Where to go from here : Propositions to Explore
To Think about the institution of marriage--Heterosexual Monogamous Marriage:
• To be human is to be social.
• Human beings are born either male or female.
• Individuals do not/cannot make themselves.
• Individuals are born helpless and dependent, without the care of others they will die.
• They require others to nurture them and socialize them (to provide love and structure) from their birth through their infancy, so they may grow and become adults.
• Social institutions provide the patterns of rules necessary for human beings to develop.
• Human beings must be a member of a group, to become an individual.
• Only a man and a women together make another human being.
• Marriage is the institution that makes, preserves, and sustains humanness (humanness is male and female together).
• Marriage is one of the oldest human institutions.
• Marriage as an institution safeguards the creation of new human beings.

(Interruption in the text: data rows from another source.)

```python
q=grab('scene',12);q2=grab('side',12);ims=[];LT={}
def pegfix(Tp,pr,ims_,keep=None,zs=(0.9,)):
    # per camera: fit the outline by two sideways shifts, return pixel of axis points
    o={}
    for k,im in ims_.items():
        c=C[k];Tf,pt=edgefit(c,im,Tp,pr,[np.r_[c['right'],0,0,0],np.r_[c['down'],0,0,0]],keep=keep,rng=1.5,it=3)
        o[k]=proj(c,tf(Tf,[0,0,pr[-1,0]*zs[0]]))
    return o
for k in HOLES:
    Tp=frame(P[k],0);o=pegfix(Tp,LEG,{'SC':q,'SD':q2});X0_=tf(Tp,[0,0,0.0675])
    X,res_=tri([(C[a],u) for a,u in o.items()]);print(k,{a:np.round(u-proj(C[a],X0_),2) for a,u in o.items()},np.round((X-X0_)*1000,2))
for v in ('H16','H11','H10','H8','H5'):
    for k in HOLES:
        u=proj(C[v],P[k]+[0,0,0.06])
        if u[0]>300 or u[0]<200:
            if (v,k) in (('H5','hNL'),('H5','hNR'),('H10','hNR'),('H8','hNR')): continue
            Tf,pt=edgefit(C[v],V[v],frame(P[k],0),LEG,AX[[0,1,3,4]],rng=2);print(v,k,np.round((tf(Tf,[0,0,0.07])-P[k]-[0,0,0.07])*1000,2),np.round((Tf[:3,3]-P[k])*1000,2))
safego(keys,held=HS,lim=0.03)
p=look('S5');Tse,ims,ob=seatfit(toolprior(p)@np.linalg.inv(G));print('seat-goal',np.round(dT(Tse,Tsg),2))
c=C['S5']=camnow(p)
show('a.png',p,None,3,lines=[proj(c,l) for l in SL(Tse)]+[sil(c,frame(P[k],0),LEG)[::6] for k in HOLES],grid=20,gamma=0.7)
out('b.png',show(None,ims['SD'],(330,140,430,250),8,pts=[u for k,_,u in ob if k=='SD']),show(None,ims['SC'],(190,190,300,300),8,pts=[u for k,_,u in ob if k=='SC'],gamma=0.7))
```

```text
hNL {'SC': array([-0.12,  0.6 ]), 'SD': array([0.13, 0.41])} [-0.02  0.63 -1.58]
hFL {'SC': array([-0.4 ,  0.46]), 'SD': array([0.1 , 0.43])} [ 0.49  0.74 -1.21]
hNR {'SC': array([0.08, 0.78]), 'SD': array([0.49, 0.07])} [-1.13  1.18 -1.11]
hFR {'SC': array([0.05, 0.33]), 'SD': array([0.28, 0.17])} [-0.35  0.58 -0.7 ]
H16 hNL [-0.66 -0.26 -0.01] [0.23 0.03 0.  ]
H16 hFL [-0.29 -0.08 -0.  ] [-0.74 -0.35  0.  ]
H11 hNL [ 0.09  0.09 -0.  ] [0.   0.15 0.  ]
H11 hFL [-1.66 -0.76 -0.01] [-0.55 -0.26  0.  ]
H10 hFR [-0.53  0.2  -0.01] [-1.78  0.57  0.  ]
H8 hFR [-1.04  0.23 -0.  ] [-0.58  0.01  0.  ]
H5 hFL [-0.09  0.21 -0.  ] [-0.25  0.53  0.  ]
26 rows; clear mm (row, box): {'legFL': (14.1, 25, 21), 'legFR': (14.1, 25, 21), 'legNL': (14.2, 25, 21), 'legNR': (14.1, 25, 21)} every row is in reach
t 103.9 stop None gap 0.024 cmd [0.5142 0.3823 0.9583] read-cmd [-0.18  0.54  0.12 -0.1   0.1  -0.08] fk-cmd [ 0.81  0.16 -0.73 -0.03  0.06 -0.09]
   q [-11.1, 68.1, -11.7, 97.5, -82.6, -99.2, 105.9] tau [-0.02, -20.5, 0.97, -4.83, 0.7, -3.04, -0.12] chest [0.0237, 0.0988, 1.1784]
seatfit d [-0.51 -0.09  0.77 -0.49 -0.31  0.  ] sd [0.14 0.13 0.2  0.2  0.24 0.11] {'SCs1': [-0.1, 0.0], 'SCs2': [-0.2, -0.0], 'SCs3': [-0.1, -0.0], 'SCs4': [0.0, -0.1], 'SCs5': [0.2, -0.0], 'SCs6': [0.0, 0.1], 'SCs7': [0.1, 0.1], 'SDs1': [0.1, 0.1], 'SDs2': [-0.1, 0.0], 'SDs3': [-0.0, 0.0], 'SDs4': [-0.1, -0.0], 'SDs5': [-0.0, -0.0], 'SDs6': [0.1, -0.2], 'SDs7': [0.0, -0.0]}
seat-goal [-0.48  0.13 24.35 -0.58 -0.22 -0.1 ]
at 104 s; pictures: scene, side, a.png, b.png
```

• Marriage as a institution articulates the rules/norms essential to the preservation of the institution.
• All institutions govern those who participate in them.
• Those who participate in institutions are subject to rules regulating that institution.
• To participate in an institution requires the subordination of the individual/s to the ends/uses of the institution.
• Marriage as an institution requires the subordination of the interests of the individual to those of the institution of marriage.
• Marriage looks to the creation of humanness or that which is beyond the self.
• The self is enhanced as it reaches beyond its own limitations.
• The self is enriched as it reaches toward enhancing the life of the other.
• Reaching toward the other encourages the subordination of self.
• When partners mutually subordination self to the other, as they look toward the humanness that is only possible in marriage, they createnew affections & intellectual off-spring as well as children, all of which enhance their life and are themselves new life.
 A very interesting aside is the fact that while heterosexual monogamy is being marginalized in first world Western countries, the data in Africa suggests that in developing nations heterosexual monogamy is becoming the legal norm, particularly in the cites and among the educated and various forms of polygeny are undergoing marginalization.
 Hugh Heclo has recently written an insightful book titled On Thinking Institutionally. It was published in 2008 in Bolder, CO and London by Paradigm Press.